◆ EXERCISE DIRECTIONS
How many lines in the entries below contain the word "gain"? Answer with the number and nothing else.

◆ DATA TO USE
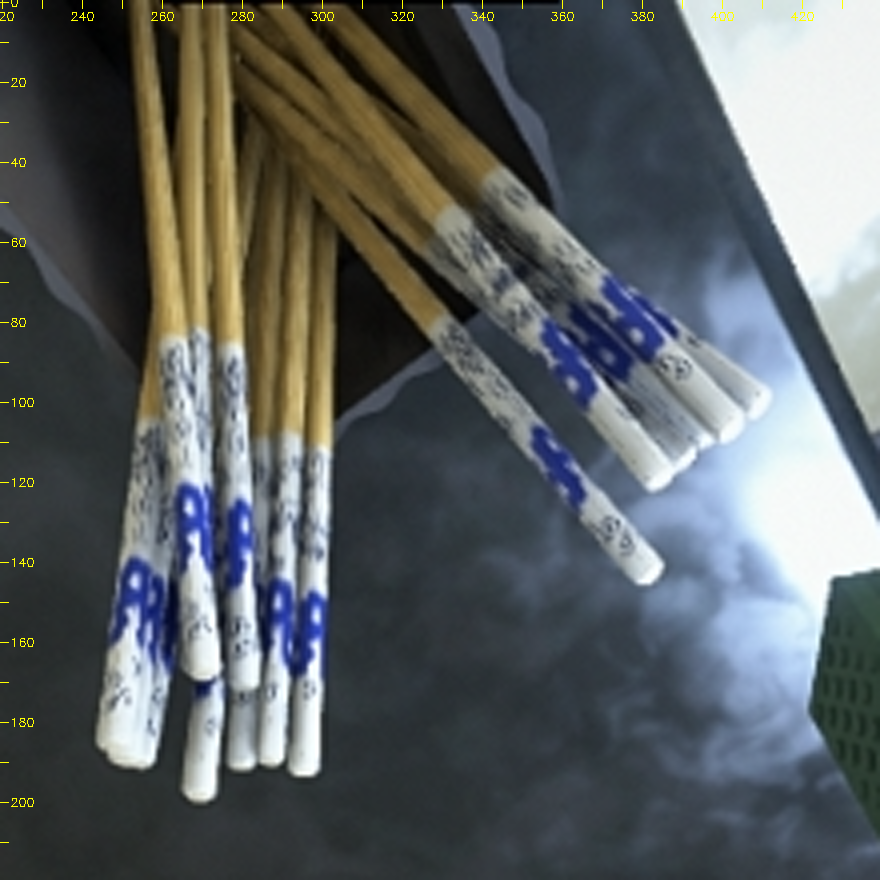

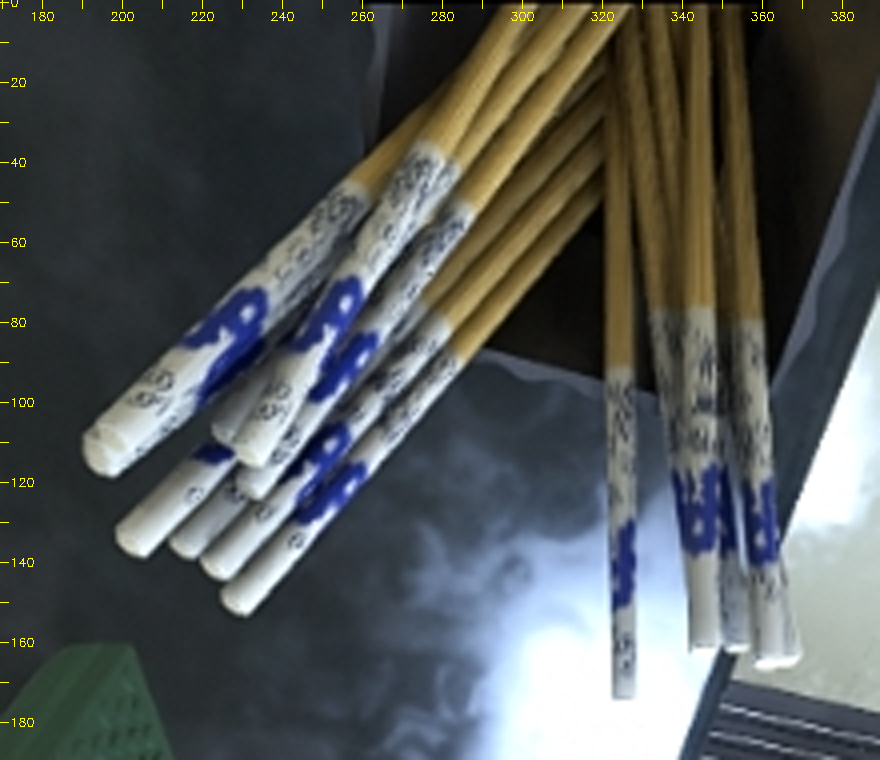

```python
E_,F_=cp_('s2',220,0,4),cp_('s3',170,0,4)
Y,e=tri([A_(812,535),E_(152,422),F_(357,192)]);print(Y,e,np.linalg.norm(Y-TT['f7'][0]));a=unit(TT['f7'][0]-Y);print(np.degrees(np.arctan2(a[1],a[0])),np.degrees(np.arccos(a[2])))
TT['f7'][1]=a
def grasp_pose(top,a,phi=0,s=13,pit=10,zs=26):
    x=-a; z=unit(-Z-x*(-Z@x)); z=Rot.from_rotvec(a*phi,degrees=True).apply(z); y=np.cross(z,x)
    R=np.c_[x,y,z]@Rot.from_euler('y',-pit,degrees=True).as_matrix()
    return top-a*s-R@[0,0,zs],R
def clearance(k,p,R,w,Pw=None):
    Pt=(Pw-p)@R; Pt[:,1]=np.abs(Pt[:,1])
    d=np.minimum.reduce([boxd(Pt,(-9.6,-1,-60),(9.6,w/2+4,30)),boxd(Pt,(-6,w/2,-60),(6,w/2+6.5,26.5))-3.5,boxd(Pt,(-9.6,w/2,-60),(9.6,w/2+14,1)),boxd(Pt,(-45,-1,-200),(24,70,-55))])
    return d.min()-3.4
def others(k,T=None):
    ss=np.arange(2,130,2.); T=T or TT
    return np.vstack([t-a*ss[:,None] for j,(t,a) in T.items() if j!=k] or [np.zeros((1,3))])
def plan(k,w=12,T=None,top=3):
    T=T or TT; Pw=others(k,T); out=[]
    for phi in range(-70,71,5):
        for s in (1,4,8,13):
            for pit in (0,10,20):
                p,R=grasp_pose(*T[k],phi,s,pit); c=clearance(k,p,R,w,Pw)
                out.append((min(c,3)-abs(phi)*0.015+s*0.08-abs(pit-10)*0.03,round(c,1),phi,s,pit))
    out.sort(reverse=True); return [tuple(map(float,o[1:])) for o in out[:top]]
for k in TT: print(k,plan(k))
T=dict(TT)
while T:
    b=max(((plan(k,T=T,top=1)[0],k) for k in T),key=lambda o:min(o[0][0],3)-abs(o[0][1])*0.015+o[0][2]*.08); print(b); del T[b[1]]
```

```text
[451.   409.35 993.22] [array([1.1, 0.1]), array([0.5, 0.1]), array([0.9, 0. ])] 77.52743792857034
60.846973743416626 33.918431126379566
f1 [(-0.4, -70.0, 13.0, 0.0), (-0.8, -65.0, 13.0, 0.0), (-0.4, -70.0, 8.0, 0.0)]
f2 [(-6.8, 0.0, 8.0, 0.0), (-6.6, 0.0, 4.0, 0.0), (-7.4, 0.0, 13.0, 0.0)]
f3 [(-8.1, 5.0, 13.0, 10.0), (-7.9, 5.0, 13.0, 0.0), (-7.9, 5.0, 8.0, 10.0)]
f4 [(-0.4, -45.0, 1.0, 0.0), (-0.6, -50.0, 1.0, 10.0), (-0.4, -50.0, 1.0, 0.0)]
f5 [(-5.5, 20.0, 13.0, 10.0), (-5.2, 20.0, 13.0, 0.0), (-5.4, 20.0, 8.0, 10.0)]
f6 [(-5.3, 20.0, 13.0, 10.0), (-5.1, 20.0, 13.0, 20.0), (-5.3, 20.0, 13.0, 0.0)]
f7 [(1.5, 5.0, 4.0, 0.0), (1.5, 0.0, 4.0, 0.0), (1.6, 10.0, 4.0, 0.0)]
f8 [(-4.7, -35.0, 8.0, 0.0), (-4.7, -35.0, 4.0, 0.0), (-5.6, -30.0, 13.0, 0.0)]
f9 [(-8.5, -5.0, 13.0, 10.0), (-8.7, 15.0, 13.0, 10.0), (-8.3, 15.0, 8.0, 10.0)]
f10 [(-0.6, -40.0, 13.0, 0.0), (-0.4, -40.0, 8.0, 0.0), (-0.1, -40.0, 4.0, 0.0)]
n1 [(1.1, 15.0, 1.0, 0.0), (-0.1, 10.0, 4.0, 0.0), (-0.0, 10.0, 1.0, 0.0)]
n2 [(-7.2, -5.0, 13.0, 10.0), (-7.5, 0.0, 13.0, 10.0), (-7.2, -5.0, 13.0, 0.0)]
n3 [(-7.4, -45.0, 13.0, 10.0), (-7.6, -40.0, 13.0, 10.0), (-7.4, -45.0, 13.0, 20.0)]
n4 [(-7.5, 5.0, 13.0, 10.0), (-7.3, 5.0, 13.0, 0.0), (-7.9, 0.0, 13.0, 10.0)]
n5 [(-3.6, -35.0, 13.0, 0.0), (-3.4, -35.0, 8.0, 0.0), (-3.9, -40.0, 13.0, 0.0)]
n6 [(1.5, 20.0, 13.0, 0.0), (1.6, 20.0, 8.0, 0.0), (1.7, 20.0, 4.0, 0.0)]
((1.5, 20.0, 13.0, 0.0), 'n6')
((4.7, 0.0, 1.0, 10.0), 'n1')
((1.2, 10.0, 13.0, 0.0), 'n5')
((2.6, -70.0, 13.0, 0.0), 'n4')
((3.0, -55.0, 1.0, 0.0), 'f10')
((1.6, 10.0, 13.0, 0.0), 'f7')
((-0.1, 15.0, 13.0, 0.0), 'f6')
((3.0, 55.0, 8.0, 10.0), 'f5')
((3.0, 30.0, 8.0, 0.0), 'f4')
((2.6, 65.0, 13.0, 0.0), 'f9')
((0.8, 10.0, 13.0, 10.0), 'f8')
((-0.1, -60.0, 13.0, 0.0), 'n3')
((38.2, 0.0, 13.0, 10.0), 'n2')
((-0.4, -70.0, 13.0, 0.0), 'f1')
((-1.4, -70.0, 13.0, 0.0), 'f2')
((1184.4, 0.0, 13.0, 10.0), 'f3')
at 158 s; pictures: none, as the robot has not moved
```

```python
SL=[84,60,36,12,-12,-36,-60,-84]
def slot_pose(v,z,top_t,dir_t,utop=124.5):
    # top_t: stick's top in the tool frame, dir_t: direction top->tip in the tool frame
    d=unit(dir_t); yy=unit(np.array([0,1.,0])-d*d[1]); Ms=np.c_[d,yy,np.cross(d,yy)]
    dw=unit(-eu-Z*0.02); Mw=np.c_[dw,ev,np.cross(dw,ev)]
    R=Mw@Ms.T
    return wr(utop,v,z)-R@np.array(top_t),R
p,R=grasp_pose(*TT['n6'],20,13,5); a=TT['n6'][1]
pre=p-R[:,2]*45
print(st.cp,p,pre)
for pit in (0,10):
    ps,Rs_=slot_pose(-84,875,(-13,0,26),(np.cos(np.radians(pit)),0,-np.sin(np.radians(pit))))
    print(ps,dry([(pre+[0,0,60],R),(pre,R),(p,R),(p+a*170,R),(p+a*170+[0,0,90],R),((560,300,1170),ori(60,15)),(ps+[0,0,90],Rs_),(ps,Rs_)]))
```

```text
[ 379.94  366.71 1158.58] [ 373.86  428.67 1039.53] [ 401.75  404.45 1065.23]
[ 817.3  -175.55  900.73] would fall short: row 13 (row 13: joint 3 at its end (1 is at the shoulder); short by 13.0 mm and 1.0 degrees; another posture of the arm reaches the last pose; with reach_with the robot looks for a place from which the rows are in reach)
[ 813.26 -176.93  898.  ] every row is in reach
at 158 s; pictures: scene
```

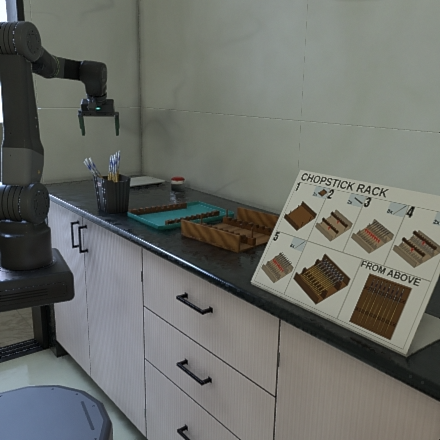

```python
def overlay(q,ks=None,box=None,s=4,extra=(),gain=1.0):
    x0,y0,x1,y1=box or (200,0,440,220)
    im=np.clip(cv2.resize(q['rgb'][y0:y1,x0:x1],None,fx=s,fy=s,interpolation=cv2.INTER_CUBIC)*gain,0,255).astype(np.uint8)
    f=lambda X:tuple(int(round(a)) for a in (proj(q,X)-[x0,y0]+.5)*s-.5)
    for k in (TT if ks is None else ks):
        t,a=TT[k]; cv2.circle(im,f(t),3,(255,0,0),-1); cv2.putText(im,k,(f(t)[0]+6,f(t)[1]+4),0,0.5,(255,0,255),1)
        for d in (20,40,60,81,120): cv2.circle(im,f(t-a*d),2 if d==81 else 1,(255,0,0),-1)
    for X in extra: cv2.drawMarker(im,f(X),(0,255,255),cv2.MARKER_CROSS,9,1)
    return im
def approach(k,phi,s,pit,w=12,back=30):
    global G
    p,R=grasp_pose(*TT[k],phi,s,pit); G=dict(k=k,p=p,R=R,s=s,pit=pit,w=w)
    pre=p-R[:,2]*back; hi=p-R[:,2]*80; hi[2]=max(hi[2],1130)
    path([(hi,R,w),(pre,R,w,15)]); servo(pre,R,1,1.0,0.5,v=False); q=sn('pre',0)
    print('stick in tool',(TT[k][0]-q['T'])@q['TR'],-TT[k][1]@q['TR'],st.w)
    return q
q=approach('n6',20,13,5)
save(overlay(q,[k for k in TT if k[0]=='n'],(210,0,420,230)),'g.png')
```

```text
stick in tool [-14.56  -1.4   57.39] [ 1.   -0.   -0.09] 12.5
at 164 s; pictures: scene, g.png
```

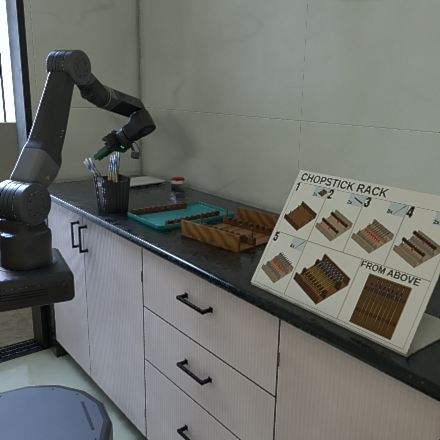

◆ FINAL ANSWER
2